Review Buku : Anak Bukan Kertas Kosong

abkk

Setelah vakum beberapa bulan, akhirnya bisa update blog lagi. Adalah Buku Anak Bukan Kertas Kosong karya Bukik yang memecah keheningan Blog ini. Sebenarnya Buku yang dikirim oleh Bukik sudah sampai 3 minggu yang lalu, namun deadline kantor dan liburan bulan madu menyebabkan review buku ini baru selesai hari ini.

Jujur saya terkejut membaca buku ini, karena hampir semua isinya bisa dibilang “daging” (padat ilmu,sedikit basa basi). Di awal buku ini, bukik sudah mengajak saya naik mesin waktu menuju masa depan. Melihat tantangan tantangan yang akan dihadapi anak anak kita pada zaman kreatif serta perubahan paradigma dalam berkarir. Pada zaman dulu ada tahapan tahapan yang harus dilalui anak secara berurutan yaitu : bermain, belajar, bekerja. Saat ini bermain, belajar, dan bekerja (berkarir) bisa dilakukan secara simultan sejak anak masih kecil. Pada titik inilah pengembangan bakat anak diperlukan untuk mempersiapkan anak menghadapi tantangan tantangan tersebut. Belum puas melihat masa depan, bukik sudah menyeret saya kembali ke masa lalu, menemui begawan pendidikan indonesia, Ki Hadjar Dewantara. Beliau memberi wejangan yang sangat berharga, antara lain

  1. “Setiap anak itu unik.” “Anak mempunyai kodratnya sendiri yang tidak bisa diubah oleh pendidik. “Pendidik hanya bisa mengarahkan tumbuh kembangnya kodrat tersebut”.
  2. “Pendidikan bukan menanamkan pengetahuan, tetapi menumbuhkan potensi anak.Pendidikan bukanlah mengubah beragam keistimewaan anak menjadi seragam melainkan menstimulasi anak untuk menjadi dirinya sendiri
  3. “Keluarga adalah pusat pendidikan.” “Pendidikan orangtua tidak tergantikan oleh sekolah, lembaga pendidkan” (di sini kadang saya merasa sedih)

Ya, Ki Hadjar benar. Anak tidak bisa diperlakukan seragam. setiap anak memiliki minat dan cara belajarnya sendiri. Kalaupun sekolah saat ini belum bisa mengakomodasi keberagamn tersebut, paling tidak sebagai orangtua tidak menambah beban anak dengan memberi target pencapaian, KPI, atau apapun namanya yang tidak sesuai dengan minatnya yang nantinya justru membuat anak stress. Analogi sederhananya, tidak semua pemain bola cocok dilatih oleh Jose Mourinho ataupun Pep Guardiola.

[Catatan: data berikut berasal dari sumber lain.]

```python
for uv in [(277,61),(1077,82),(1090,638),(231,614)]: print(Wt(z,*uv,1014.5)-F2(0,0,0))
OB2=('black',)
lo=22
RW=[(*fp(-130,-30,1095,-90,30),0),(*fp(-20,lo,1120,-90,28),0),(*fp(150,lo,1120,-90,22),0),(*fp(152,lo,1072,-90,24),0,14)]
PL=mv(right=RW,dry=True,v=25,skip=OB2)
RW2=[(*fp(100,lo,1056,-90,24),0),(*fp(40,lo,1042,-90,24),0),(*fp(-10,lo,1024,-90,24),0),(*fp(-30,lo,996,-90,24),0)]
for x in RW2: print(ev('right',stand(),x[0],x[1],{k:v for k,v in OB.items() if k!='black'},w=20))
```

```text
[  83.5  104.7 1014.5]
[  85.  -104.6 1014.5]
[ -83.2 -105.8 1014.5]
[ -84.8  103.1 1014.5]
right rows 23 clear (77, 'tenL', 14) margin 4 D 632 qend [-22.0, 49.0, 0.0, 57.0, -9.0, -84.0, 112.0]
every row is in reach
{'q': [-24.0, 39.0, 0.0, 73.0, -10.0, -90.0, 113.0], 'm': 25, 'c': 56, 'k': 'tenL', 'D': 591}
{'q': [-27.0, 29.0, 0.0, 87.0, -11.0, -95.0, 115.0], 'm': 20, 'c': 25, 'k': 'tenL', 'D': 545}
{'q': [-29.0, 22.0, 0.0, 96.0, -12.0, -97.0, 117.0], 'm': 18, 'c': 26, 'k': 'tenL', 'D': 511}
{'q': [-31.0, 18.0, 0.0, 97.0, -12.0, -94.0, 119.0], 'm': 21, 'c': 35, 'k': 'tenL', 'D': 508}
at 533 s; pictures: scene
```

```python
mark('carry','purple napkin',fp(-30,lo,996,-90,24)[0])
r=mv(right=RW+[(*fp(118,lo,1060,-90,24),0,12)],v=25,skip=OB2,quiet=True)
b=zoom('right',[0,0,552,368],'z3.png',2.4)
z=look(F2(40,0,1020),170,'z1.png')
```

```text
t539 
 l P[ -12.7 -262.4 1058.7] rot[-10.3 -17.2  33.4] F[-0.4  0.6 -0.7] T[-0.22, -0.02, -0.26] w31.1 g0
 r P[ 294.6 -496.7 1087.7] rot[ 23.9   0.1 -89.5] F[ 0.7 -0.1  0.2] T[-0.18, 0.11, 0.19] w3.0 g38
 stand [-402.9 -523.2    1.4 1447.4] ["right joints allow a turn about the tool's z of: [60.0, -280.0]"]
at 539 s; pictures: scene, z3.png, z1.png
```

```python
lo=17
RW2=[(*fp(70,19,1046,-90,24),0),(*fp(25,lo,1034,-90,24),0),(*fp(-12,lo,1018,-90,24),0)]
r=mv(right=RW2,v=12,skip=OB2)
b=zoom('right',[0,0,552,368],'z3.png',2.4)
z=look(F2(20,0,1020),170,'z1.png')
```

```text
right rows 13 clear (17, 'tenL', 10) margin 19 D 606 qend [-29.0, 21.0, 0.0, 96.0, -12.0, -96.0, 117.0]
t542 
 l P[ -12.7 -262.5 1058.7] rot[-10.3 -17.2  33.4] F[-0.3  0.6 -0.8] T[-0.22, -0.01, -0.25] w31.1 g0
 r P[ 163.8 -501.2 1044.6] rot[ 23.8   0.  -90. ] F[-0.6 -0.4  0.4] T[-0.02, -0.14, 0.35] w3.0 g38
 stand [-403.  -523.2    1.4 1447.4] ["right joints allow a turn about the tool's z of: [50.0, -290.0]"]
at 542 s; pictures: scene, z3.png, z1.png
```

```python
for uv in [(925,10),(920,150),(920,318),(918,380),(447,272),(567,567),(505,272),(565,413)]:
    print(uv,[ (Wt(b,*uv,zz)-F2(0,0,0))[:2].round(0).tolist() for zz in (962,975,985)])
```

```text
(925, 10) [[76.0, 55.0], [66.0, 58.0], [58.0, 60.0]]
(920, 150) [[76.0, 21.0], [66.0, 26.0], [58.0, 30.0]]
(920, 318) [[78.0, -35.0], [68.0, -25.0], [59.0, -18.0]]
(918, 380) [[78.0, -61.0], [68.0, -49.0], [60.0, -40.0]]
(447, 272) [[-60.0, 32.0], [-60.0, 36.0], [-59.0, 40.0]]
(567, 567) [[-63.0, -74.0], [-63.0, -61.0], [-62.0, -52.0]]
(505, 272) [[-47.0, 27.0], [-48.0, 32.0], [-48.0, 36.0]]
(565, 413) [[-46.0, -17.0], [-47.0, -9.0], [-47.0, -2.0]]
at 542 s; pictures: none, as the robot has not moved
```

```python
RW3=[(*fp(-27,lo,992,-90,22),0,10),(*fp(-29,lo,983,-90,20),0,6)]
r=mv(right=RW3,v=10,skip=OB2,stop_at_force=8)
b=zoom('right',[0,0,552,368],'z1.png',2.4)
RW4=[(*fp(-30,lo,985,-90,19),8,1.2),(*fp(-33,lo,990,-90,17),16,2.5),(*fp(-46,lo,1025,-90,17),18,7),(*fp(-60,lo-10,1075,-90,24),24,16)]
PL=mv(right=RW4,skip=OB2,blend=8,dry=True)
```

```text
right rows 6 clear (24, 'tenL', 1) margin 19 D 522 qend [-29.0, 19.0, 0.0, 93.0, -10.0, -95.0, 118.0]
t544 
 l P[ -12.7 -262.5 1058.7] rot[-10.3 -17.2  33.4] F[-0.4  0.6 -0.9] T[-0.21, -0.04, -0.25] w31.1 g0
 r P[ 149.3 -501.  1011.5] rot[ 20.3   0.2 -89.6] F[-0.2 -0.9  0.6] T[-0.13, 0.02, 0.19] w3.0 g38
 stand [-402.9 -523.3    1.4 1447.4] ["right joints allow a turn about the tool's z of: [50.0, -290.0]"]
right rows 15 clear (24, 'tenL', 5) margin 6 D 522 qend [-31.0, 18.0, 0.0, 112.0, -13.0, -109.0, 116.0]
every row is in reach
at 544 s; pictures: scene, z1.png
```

Pada bab selanjutnya Bukik masuk kedalam konsep ini Anak Bukan Kertas Kosong, yang tinggal diwarnai orang lain. Menurut beliau anak telah mempunyai gambar dan warna sendiri yang tidak bisa diabaikan begitu saja. Gambar dan warna yang digunakan oleh anak untuk belajar, serta mendapatkan dan mengolah informasi dari lingkungan sekitar. Sebagai contoh anak bukan kertas kosong,  hukuman atau ganjaran yang merupaka motivasi eksternal tidak akan efektif untuk membentuk perilaku. Motivasi ekstrinsik cepat pudar. Anak mudah kehilangan semangat karena ganjaran yang dijanjikan lama lama tidak memiliki daya tarik (meaningless). John W. Santrock dalam bukunya berjudul Adolescence (2001) menulis bahwa motivasi intrinsik sangat mempengaruhi kreativitas dan rasa ingin tahu anak. Anak-anak yang motivasi intrinsiknya kuat cenderung lebih kreatif, kaya gagasan, senantiasa menemukan ide-ide segar serta ketertarikan yang kuat dalam melakukan berbagai aktivitas. Mereka juga memiliki rasa ingin tahu yang besar, minat yang luas dan cenderung memiliki semangat belajar mandiri yang kuat.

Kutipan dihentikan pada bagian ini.